Unfortunately it’s doing no such thing. Past indiscipline, corruption and shockingly poor governance have left many of its members unable to pump. According to Petroleum Argus, the bloc only managed to raise it by 230,000 barrels a day in October. Failure to keep up with scheduled increases in previous months means that it’s currently pumping 690,000 b/d less than it had led the world to expect by now.
As a result, the production-sharing deal between the world’s big exporters is looking less and less fit for purpose. And with prices at a level that will reward quota-busting, the pretense of cooperation is likely to come under increasing pressure from now on.
On the other side of the table are the world’s major consumers, who are too frightened to withdraw the unprecedented stimulus that they rushed to provide in the first days of the pandemic. With the U.S. economy having ridden out a summer soft patch due to the Delta variant of Covid-19, the world is seeing an almighty boom, especially for goods that all need energy to be produced and delivered.
China, which accounts for 30% of world manufacturing, said its exports rose by a quarter in year-on-year terms in September, as U.S. and European businesses rushed to stock their shelves with consumer goods for the holiday season. Air travel continues to recover (the U.S. reopened its gates to transatlantic travelers as of this week). With such factors in mind, BP (NYSE:BP) estimates that global demand is already back at over 100 million barrels a day.
Which makes the policy-making confusion in the U.S. all the more disconcerting. President Joe Biden is unwilling to encourage oil and gas production in the U.S. due to his green agenda. That leaves him no option but to appeal to OPEC and Russia to pump more – with predictable results.

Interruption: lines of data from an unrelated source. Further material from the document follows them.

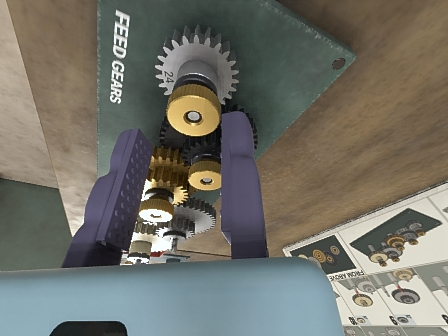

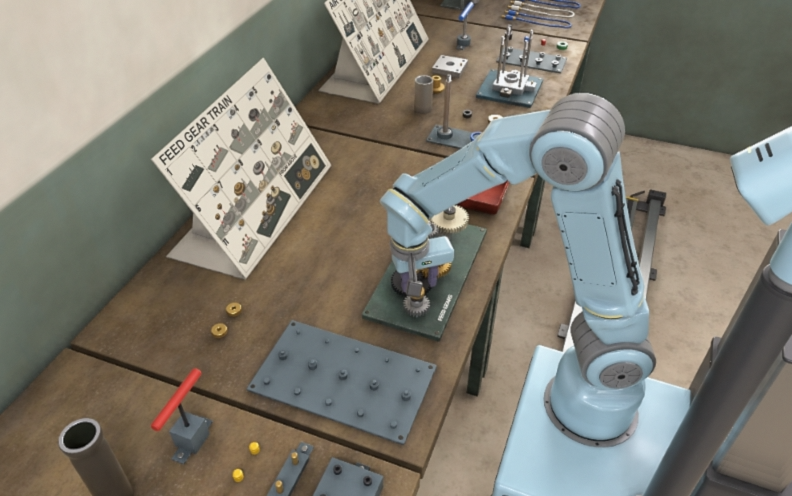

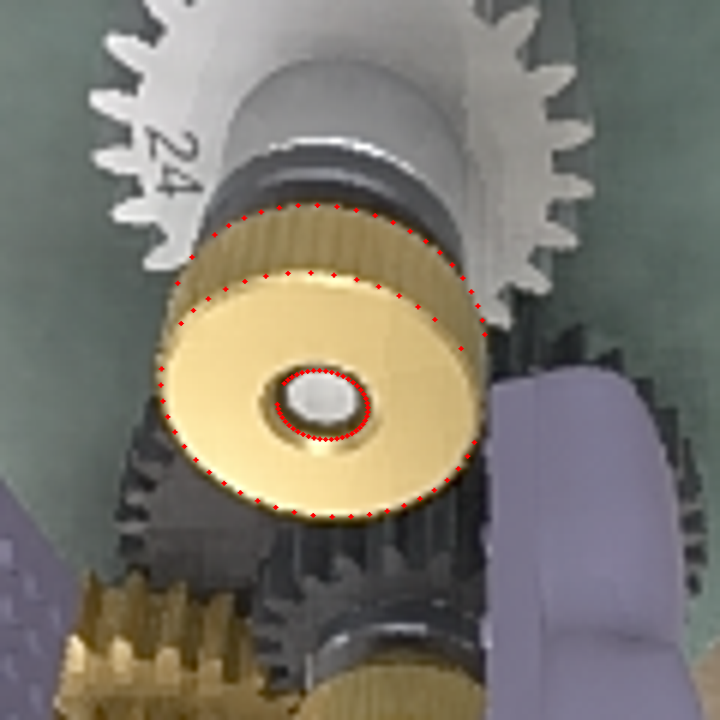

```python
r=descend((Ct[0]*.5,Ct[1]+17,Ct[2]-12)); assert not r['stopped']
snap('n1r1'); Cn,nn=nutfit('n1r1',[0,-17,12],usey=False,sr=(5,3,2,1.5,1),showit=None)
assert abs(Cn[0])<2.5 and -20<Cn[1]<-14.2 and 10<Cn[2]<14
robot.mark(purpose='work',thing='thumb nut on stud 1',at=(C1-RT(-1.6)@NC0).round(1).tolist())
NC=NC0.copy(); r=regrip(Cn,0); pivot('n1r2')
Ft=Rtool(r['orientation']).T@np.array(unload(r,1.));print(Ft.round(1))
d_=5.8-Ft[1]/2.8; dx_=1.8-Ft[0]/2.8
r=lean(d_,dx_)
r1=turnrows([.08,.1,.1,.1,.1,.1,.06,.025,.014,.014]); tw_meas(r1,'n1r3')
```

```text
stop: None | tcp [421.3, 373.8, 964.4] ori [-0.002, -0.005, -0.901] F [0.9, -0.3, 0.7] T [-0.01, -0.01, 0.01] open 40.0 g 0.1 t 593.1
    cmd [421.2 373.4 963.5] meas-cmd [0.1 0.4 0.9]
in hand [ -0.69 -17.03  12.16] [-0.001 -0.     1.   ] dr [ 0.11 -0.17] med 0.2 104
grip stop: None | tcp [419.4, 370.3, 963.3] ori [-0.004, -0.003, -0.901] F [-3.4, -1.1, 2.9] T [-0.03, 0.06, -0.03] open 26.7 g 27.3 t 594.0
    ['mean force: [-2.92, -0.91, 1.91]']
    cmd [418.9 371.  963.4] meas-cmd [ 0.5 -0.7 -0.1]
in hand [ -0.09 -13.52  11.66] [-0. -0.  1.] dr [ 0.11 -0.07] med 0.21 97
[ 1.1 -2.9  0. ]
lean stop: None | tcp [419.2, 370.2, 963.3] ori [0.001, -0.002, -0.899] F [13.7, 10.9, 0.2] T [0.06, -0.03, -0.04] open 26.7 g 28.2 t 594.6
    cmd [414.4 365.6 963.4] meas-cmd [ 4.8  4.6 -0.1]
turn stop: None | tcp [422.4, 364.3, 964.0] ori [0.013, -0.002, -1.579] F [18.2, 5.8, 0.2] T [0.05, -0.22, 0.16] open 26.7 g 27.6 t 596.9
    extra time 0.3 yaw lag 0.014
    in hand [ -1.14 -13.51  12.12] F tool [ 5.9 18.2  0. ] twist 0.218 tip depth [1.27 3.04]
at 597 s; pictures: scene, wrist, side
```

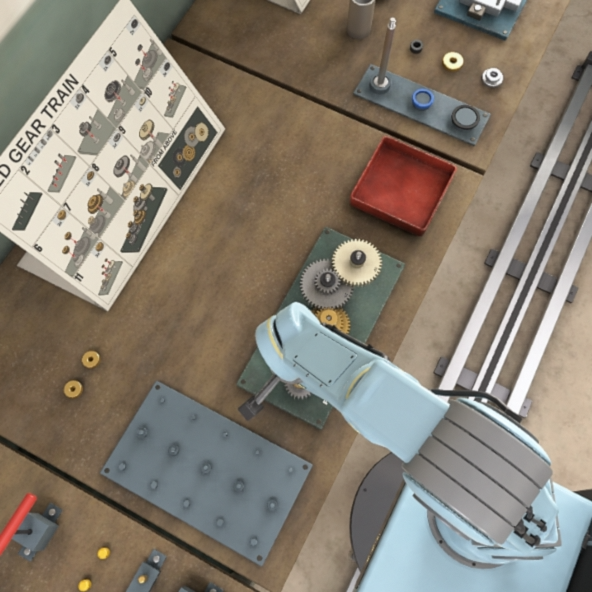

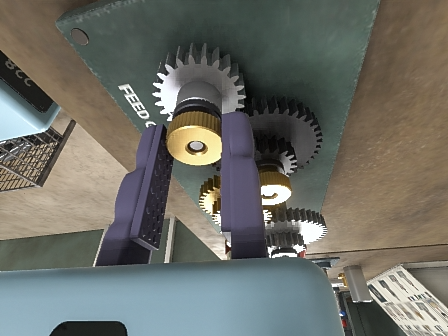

Biden’s agenda will inevitably make it harder for the U.S. oil industry to perform the role it has played in the last 15 years by also raising output to meet steadily rising global demand. Environmentalists would argue that that is the whole point, after all. But the resulting regulatory uncertainty – and, in some cases, shareholder pressure - will deter both oil and gas producers from forextrustindex in future production and will also deter Wall Street from giving them the money to do that (especially after last year’s bond market carnage).

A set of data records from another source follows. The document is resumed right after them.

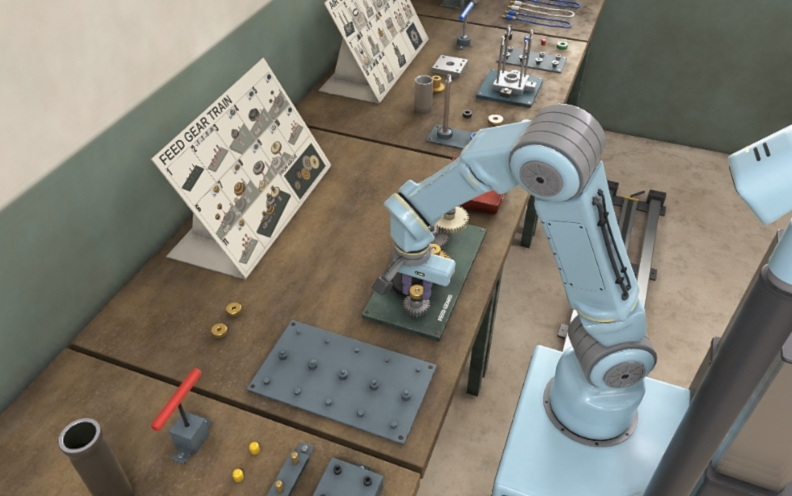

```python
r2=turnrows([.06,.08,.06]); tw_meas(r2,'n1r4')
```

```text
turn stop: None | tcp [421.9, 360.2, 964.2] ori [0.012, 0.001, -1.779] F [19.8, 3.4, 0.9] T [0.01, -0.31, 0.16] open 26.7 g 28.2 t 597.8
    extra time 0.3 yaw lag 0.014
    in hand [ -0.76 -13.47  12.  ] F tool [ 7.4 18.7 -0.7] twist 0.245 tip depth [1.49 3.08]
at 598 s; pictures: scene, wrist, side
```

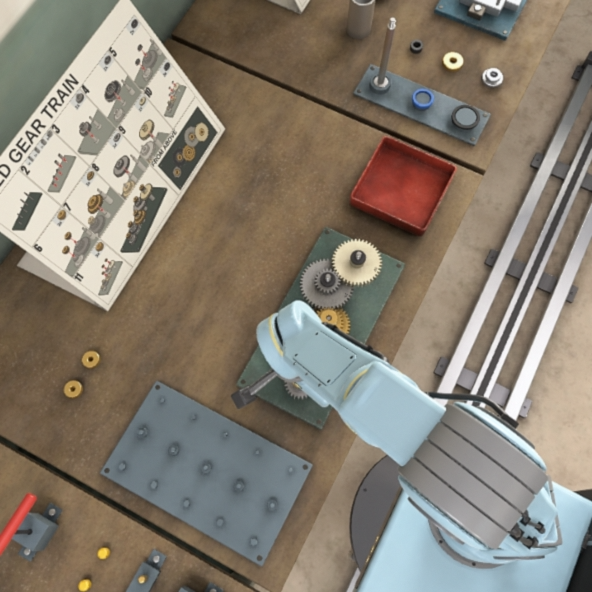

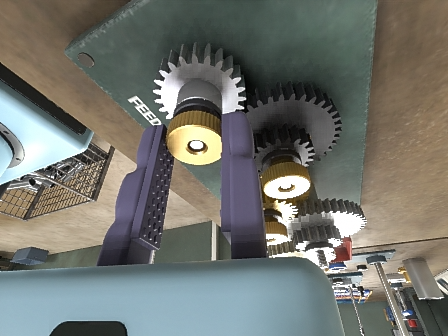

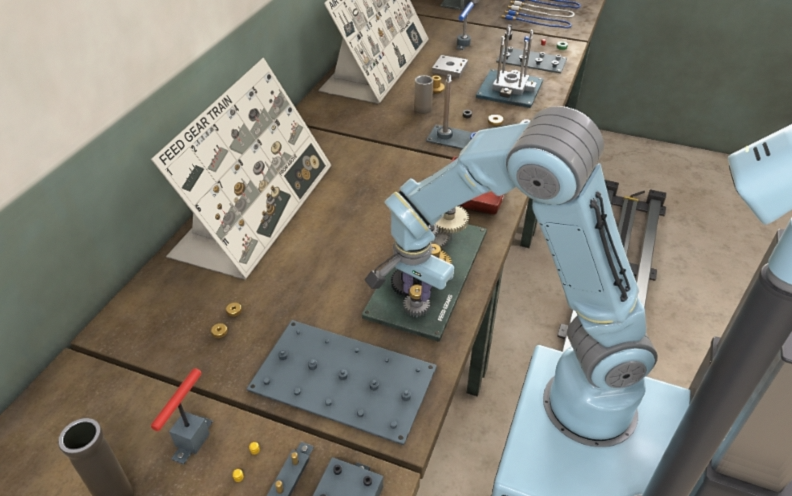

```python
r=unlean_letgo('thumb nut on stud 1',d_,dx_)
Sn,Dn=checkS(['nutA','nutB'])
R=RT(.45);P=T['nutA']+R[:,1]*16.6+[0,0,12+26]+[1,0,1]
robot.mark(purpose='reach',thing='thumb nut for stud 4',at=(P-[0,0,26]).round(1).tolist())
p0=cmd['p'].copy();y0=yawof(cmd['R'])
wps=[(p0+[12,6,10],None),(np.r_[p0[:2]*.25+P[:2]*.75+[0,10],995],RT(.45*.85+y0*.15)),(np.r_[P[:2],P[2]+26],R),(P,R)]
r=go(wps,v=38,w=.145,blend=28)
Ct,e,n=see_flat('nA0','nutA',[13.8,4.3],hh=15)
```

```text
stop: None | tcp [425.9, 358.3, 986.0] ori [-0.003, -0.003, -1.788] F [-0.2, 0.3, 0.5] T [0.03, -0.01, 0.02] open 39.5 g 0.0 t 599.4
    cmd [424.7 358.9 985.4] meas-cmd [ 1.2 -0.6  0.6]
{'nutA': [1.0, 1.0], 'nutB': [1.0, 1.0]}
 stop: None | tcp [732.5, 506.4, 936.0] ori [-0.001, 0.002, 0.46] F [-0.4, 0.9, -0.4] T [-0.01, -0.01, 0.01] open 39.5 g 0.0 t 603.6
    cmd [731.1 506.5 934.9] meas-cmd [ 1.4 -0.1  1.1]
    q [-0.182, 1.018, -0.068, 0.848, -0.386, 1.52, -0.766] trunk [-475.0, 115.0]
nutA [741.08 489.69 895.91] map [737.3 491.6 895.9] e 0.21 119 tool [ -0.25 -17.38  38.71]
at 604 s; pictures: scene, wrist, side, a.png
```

Consequently, despite prices rising to nearly $85 a barrel this month, U.S. producers are barely producing a drop more oil than they did in March. The fact that supply is less elastic than demand has always been a problem for world oil markets, but the point is being rammed home with a vengeance now.

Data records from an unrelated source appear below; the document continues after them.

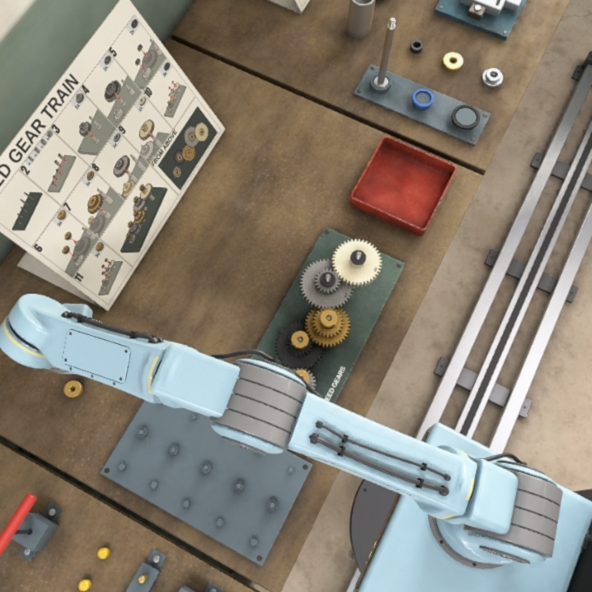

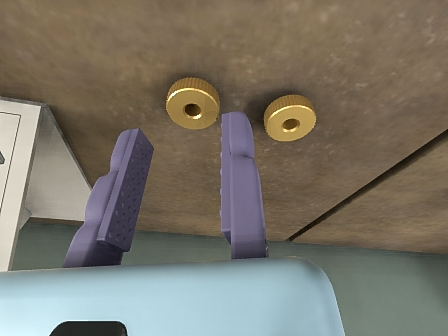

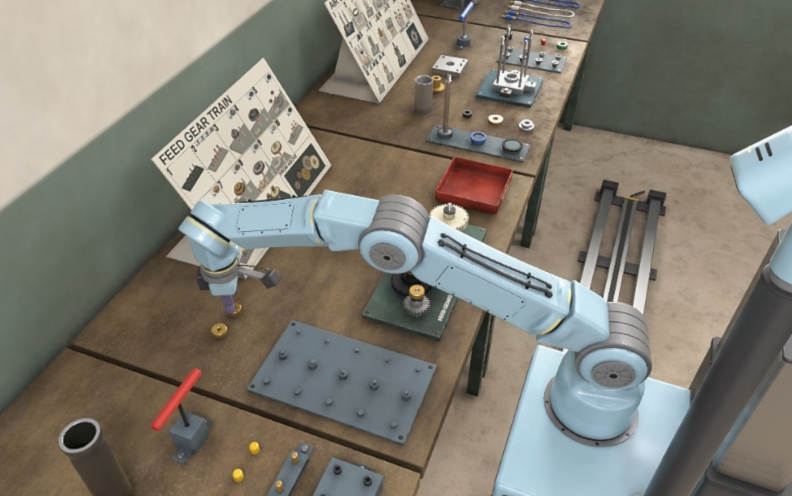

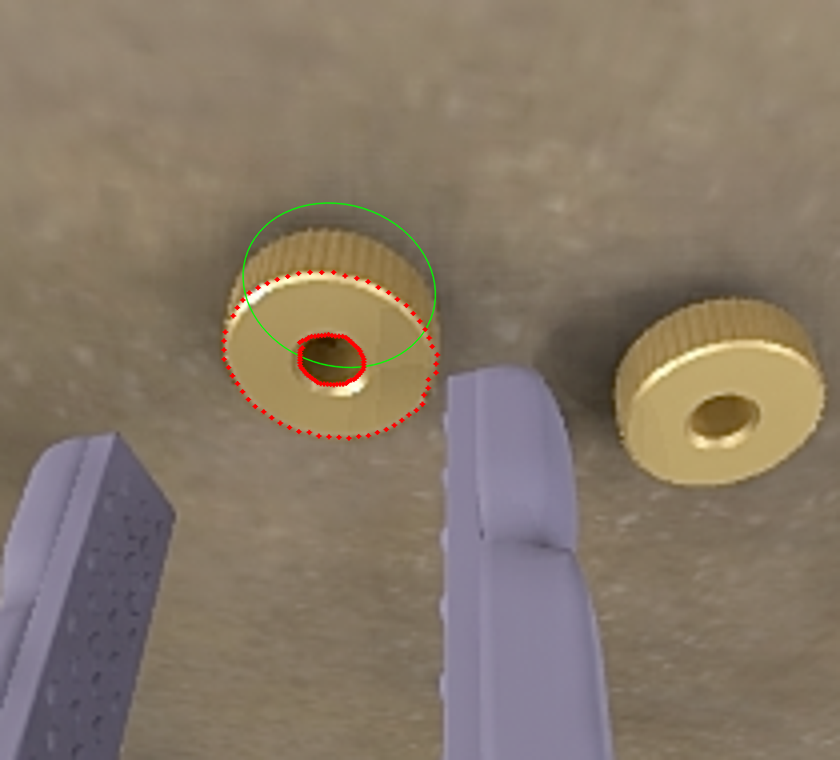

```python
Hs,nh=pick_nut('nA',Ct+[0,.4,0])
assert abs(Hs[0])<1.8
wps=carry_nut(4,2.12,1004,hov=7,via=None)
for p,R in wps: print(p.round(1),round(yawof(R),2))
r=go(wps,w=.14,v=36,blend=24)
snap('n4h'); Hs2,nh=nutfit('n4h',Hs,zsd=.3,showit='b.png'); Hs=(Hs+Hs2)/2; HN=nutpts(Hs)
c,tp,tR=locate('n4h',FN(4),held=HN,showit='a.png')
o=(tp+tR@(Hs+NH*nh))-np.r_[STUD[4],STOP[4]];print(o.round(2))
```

Ultimately, as is always the case, high prices will be the cure for high prices. Demand will be destroyed and substitution to alternative energy sources will accelerate. However, there seems little to stop prices marching higher in the short term. Russel Hardy, the chief executive of the world's largest oil trader Vitol, told an industry conference on Tuesday that $100 a barrel is "certainly a possibility." Russian President Vladimir Putin said much the same last month. It would be a brave person to bet against it.